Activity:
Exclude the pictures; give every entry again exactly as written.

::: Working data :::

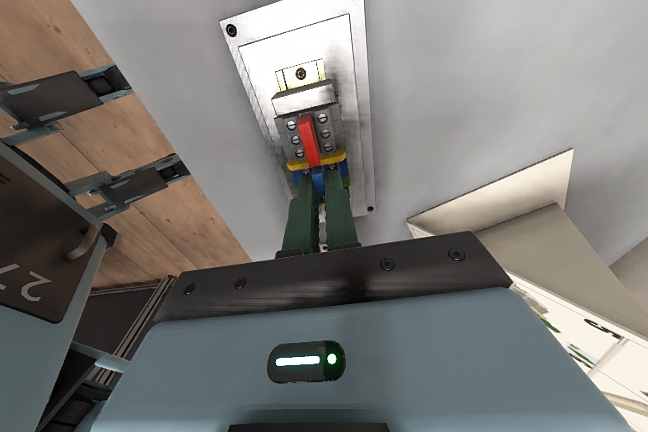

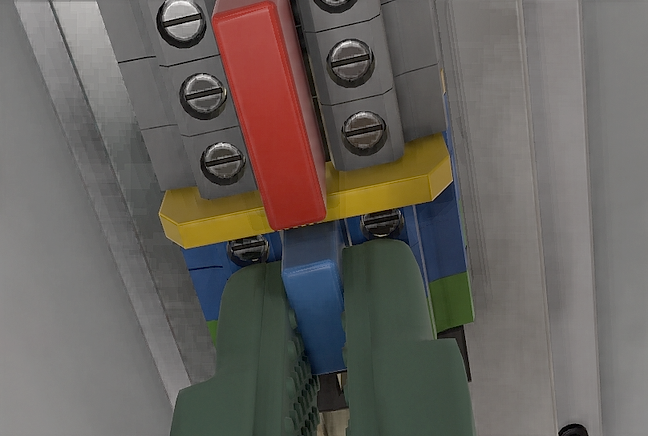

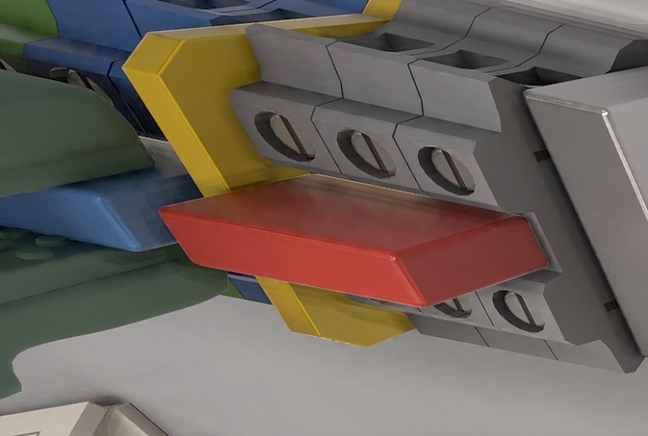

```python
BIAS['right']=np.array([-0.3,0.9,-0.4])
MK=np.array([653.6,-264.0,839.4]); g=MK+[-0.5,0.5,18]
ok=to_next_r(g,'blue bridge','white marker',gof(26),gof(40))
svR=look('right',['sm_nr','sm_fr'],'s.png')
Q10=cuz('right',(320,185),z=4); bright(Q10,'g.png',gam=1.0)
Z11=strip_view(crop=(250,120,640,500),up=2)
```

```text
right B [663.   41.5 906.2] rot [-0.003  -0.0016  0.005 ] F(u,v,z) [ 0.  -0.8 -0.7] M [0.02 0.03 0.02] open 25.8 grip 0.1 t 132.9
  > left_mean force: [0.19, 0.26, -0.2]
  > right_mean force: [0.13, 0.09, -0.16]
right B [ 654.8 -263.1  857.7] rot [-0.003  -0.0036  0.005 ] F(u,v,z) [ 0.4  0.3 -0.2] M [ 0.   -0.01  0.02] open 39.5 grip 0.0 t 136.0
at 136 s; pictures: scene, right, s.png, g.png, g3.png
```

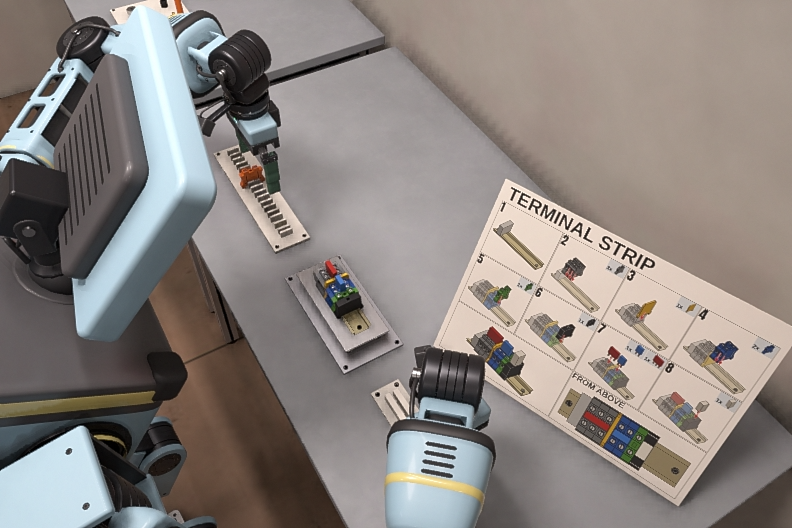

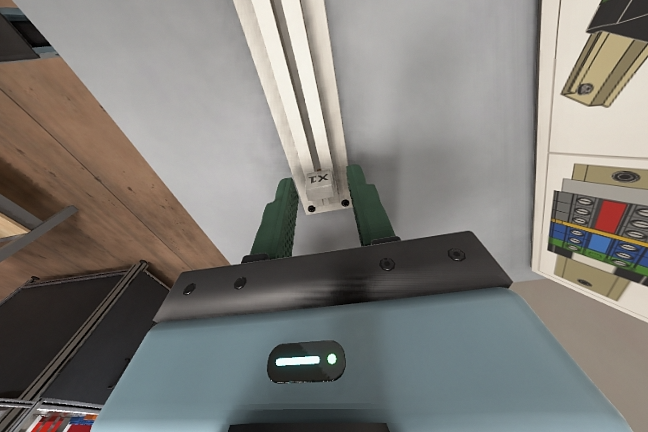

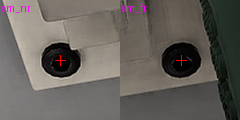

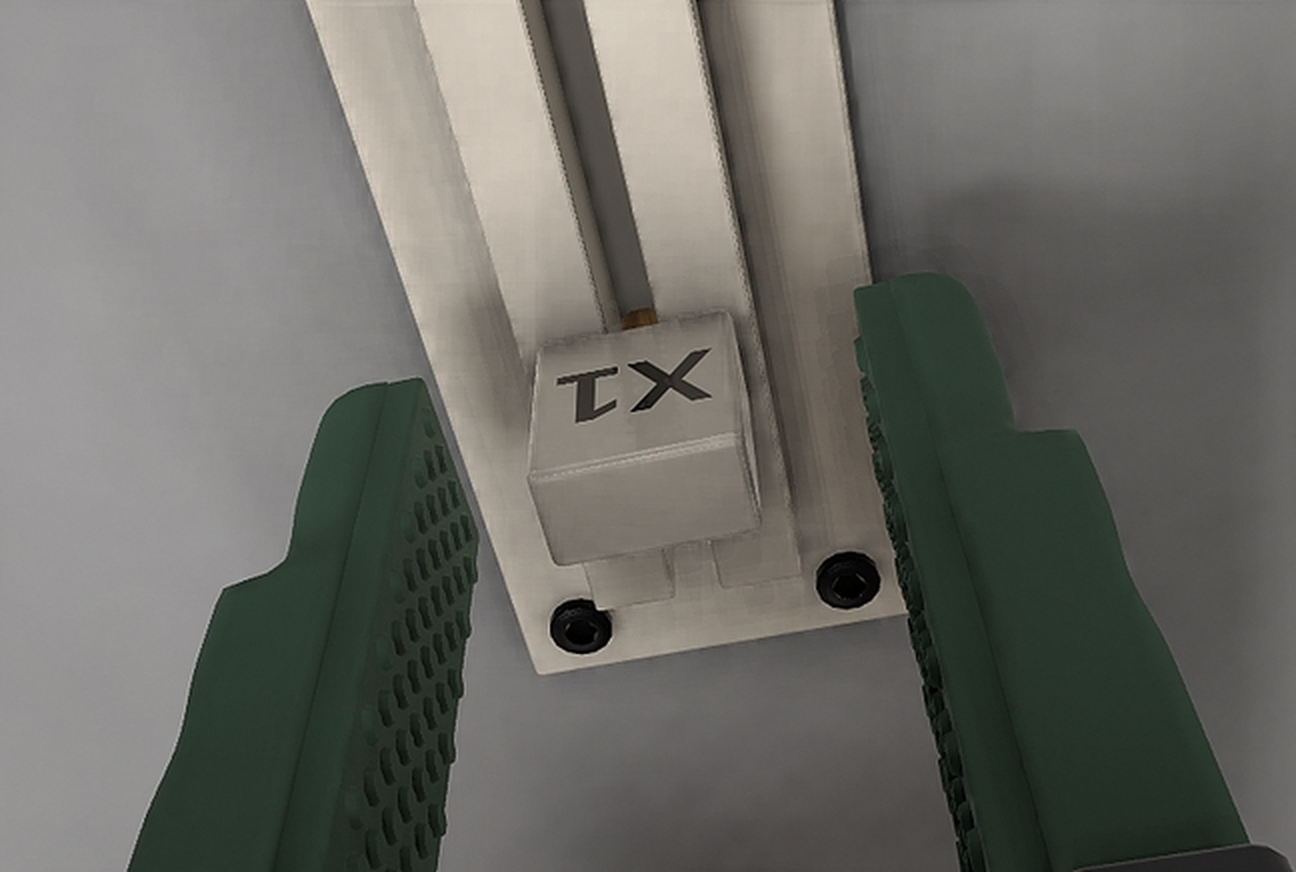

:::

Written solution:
```python
BIAS['right']=np.array([-0.3,0.9,-0.4])
MK=np.array([653.6,-264.0,839.4]); g=MK+[-0.5,0.5,18]
ok=to_next_r(g,'blue bridge','white marker',gof(26),gof(40))
svR=look('right',['sm_nr','sm_fr'],'s.png')
Q10=cuz('right',(320,185),z=4); bright(Q10,'g.png',gam=1.0)
Z11=strip_view(crop=(250,120,640,500),up=2)
```

```text
right B [663.   41.5 906.2] rot [-0.003  -0.0016  0.005 ] F(u,v,z) [ 0.  -0.8 -0.7] M [0.02 0.03 0.02] open 25.8 grip 0.1 t 132.9
  > left_mean force: [0.19, 0.26, -0.2]
  > right_mean force: [0.13, 0.09, -0.16]
right B [ 654.8 -263.1  857.7] rot [-0.003  -0.0036  0.005 ] F(u,v,z) [ 0.4  0.3 -0.2] M [ 0.   -0.01  0.02] open 39.5 grip 0.0 t 136.0
at 136 s; pictures: scene, right, s.png, g.png, g3.png
```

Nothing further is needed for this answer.